Дубровин опять полез в сумку, висевшую на спинке стула, достал листок бумаги и подал его Ветлугину.
— Тут тебе и люди, и адреса их, и краткие сведения. Посмотришь — бумагу вернешь мне.
Ветлугин хотел что-то спросить, но Дубровин опередил его:
— Все будет как надо. Не беспокойся... — Он поднялся из-за стола, потянулся, хрустнув плечами. — Ну, что же? Наверно, не грех и отдохнуть. На полу придется, Иван Николаевич...
Ветлугин тоже вылез из-за стола, оглядел горницу.
— Бедновато живете, товарищ майор. И квартиренка, кажется, не того...

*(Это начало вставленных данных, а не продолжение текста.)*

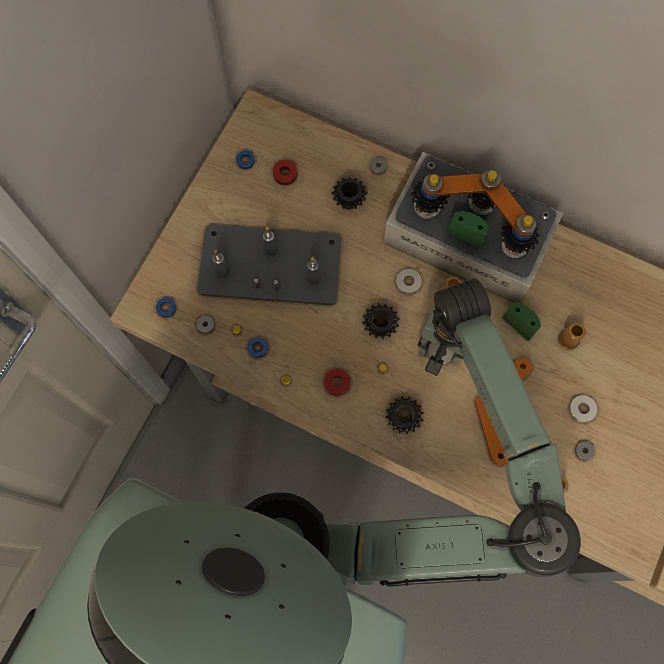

— До войны, говорят, хомутная была в этой избе. Рядом конюшни горкомхоза стояли. Ничего, бывает хуже. Не в этом счастье, Иван Николаевич, — Дубровин стащил с печки дырявый войлок, расстелил его у стены. Принес две подушки. Когда легли, он сказал: — Барахла не жалко, да и было у меня его — сам знаешь, какая недвижимость у пограничников: все в три чемодана убиралось. Один чемодан мой, второй — жены, а в третьем — распашонки да резиновые зайчики. Семью два месяца, как нашел. Всякую надежду уже потерял. И вдруг — счастье. А сынишку старшего потерял. Отбежал от матери во время бомбежки и — все. В первый же день войны. Мать чуть не умерла с горя. А я вот в госпитале узнал...
Где-то тикали ходики. Спокойно и тихо посапывали за ситцевой занавеской домочадцы. А в окно уже заглядывало серое и пока еще не звонкое утро. Ветлугин вспомнил, как три года назад он провожал с пограничной заставы своего начальника — капитана Дубровина. Провожал на новую западную границу. А весной сорок первого и сам старшина Ветлугин уехал с заставы. И уж конечно он никогда не думал, что суровая военная судьба снова сведет их — начальника и старшину. И где! Чуть не на той же затерянной в таежных горах заставе. Но уже в ином служебном качестве.